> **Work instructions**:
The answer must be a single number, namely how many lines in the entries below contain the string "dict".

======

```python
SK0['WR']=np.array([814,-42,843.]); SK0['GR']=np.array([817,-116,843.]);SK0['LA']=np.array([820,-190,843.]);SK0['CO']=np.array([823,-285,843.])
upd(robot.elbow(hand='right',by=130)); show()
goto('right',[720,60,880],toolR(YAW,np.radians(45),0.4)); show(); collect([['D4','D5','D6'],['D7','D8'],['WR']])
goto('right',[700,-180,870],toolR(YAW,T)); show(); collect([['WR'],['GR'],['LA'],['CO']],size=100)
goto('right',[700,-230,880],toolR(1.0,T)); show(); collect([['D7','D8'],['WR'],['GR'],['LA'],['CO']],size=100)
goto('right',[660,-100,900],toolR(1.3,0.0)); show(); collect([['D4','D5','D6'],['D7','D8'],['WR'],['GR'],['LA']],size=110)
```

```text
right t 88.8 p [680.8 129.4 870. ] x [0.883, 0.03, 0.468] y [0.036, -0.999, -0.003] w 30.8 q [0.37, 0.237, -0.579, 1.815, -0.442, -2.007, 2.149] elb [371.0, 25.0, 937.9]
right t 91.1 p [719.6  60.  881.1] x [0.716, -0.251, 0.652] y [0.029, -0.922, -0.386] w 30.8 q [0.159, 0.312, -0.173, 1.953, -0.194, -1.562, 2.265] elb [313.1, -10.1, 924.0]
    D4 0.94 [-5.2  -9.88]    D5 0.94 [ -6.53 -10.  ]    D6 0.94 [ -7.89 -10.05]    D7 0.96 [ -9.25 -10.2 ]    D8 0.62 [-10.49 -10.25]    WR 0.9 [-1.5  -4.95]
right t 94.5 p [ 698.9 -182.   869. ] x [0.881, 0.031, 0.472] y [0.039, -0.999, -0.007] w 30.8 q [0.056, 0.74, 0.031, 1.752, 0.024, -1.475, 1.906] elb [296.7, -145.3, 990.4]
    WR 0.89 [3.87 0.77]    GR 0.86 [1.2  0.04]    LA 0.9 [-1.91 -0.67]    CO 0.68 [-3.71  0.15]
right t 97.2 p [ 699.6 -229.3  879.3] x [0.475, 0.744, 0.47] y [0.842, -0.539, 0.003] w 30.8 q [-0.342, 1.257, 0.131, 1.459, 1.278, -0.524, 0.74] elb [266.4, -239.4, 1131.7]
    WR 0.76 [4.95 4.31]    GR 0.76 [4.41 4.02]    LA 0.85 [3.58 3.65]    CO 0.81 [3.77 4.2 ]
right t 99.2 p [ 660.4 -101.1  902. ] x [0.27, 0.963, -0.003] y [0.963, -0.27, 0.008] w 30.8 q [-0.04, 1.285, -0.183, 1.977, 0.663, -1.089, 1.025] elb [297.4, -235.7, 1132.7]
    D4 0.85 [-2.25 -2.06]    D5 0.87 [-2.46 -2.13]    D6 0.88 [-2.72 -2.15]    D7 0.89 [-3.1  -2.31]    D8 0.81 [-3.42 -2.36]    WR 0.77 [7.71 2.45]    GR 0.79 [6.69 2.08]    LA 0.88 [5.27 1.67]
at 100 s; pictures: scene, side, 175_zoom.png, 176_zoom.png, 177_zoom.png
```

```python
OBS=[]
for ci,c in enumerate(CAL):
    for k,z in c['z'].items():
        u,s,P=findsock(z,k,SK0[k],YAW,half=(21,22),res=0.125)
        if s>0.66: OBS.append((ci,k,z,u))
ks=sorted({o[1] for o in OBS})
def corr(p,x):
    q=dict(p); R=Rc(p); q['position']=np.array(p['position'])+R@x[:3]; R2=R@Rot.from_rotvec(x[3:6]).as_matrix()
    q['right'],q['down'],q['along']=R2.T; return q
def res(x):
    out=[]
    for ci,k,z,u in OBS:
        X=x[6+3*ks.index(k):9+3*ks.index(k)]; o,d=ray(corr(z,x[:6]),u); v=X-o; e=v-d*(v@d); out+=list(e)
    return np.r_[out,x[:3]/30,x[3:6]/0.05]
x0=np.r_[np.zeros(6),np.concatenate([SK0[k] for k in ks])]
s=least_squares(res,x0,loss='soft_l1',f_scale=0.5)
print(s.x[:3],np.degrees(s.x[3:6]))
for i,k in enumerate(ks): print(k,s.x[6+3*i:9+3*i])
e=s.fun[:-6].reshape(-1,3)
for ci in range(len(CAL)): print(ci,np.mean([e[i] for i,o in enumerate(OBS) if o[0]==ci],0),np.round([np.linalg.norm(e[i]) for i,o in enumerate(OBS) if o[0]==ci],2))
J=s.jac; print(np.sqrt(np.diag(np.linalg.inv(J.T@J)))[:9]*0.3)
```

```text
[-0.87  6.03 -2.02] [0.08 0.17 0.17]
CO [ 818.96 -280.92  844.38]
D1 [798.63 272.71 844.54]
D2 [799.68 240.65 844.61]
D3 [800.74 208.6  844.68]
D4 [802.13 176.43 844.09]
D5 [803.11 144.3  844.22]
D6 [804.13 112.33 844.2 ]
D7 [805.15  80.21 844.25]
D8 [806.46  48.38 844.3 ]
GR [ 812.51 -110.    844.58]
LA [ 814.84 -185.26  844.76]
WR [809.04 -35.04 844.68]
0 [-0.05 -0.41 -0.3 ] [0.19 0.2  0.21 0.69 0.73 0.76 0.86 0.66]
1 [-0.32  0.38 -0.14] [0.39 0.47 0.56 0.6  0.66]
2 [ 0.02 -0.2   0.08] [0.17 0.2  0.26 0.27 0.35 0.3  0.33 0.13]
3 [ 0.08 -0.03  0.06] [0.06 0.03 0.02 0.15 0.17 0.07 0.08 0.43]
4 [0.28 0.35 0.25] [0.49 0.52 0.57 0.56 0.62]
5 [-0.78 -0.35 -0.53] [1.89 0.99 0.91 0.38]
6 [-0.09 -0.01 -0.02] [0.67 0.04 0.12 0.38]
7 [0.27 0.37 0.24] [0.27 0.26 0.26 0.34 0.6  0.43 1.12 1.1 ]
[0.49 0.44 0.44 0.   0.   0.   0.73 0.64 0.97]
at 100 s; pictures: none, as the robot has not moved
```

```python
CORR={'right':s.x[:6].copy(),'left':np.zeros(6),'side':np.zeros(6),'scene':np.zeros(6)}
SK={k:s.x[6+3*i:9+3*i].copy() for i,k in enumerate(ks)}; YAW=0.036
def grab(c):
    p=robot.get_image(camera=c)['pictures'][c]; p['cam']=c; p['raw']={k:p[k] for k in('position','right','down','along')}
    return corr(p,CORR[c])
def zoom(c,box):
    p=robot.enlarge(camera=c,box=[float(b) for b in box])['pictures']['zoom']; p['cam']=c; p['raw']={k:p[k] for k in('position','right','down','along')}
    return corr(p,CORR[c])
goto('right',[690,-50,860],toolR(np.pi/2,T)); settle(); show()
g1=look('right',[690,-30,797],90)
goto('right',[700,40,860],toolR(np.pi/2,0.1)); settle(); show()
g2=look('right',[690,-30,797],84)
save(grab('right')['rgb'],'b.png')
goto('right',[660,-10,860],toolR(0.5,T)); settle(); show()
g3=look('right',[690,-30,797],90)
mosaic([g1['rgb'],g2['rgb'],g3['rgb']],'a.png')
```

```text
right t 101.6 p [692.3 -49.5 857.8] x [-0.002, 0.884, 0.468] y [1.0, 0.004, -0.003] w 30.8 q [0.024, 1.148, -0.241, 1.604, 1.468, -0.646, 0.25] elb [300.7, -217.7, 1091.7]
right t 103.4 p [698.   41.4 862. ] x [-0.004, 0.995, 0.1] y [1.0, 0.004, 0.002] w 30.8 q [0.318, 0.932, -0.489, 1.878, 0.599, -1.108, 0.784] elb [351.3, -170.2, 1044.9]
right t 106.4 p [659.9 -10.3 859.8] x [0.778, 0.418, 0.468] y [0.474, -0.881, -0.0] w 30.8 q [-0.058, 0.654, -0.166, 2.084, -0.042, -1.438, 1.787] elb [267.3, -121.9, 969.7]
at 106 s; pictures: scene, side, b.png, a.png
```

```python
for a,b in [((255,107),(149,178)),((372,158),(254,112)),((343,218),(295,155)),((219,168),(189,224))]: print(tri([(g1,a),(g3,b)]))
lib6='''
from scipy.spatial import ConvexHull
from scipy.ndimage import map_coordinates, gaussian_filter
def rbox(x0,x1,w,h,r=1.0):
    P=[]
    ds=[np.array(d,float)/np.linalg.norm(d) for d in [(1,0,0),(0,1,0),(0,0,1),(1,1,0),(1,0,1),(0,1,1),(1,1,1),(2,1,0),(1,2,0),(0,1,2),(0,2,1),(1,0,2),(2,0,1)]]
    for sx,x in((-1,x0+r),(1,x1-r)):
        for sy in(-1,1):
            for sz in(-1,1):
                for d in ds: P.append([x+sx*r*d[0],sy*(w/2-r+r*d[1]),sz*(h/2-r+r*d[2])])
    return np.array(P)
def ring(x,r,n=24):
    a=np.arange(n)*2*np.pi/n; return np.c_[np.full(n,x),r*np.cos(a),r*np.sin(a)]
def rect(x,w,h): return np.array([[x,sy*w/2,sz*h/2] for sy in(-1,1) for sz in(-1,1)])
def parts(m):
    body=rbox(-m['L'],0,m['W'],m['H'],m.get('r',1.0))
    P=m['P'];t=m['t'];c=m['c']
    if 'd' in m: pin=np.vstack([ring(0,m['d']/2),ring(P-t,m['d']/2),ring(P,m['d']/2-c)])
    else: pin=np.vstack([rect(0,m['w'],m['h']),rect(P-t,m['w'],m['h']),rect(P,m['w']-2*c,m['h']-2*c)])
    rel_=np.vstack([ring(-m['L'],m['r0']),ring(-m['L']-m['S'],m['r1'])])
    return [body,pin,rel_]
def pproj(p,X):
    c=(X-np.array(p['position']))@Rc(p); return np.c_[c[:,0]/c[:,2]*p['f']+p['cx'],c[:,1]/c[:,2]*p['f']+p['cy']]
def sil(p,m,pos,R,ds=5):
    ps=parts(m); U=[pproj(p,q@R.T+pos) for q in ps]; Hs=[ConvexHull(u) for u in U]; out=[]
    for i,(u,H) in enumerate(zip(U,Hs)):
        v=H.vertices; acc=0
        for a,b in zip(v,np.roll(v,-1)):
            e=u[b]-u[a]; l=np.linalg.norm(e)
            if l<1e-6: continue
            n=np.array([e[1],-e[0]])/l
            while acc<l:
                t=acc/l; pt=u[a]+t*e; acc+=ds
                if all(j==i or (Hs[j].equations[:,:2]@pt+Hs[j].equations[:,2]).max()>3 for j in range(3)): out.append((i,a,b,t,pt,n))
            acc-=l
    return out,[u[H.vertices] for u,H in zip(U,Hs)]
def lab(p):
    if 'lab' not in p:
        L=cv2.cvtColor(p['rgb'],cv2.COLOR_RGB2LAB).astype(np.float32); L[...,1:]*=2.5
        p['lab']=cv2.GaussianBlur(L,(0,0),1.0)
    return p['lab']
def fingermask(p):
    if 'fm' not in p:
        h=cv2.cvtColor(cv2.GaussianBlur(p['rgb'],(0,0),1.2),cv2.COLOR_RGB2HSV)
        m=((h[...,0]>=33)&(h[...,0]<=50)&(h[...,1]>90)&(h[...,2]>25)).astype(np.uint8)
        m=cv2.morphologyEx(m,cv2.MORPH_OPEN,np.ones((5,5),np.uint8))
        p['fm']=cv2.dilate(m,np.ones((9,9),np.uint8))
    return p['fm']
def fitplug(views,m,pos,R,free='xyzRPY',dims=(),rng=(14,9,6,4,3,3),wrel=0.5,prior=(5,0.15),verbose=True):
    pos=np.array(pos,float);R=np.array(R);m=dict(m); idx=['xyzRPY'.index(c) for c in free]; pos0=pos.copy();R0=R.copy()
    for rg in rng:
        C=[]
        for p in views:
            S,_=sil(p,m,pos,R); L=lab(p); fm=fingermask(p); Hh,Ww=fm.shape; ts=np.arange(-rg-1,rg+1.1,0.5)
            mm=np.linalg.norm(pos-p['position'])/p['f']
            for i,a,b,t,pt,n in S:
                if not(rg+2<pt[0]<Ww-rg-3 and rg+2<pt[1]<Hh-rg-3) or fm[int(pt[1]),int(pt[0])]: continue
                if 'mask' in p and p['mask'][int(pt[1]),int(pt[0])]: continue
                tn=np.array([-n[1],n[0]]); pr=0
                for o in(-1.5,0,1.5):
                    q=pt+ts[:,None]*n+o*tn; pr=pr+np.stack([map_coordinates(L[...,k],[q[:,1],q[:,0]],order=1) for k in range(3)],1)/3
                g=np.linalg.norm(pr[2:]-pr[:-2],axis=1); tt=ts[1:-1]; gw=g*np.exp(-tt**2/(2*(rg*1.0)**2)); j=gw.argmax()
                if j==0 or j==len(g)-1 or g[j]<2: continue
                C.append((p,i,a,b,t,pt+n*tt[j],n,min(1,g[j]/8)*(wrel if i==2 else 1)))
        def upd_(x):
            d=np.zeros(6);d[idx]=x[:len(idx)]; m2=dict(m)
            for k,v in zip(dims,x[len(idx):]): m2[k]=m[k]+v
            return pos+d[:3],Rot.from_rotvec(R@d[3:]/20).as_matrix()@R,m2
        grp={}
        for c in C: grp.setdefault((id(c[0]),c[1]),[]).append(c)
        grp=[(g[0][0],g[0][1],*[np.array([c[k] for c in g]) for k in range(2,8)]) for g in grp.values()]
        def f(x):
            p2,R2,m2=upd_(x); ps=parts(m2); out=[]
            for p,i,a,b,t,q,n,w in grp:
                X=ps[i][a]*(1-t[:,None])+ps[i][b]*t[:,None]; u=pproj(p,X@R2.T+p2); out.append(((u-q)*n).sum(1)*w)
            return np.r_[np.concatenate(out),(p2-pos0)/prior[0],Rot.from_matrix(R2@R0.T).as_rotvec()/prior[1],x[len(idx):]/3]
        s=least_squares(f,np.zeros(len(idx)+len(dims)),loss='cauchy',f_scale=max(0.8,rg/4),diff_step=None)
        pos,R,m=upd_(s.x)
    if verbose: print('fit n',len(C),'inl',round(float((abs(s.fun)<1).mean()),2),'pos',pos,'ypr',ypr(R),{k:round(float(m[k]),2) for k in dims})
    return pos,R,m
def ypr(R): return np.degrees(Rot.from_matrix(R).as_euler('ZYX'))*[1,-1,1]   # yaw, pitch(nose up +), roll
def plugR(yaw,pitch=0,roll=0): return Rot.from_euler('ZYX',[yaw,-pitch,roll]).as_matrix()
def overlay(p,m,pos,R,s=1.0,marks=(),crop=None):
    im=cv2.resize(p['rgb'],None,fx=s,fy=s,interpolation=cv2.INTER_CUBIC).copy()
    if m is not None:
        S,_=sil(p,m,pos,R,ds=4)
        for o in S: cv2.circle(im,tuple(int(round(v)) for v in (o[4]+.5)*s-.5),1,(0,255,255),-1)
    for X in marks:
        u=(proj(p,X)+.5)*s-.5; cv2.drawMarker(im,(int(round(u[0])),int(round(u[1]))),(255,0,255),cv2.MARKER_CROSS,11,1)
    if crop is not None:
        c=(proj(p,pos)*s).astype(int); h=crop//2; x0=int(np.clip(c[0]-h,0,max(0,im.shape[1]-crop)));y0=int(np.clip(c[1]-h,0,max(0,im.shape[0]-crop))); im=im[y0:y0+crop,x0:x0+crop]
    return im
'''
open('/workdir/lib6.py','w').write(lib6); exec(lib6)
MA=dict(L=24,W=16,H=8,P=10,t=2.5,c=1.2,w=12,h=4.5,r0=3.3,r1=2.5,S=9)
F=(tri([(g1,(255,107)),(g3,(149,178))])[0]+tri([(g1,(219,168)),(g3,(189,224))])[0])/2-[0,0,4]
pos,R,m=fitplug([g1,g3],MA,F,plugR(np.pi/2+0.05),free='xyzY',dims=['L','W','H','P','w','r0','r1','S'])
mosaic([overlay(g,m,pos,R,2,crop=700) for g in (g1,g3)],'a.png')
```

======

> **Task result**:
4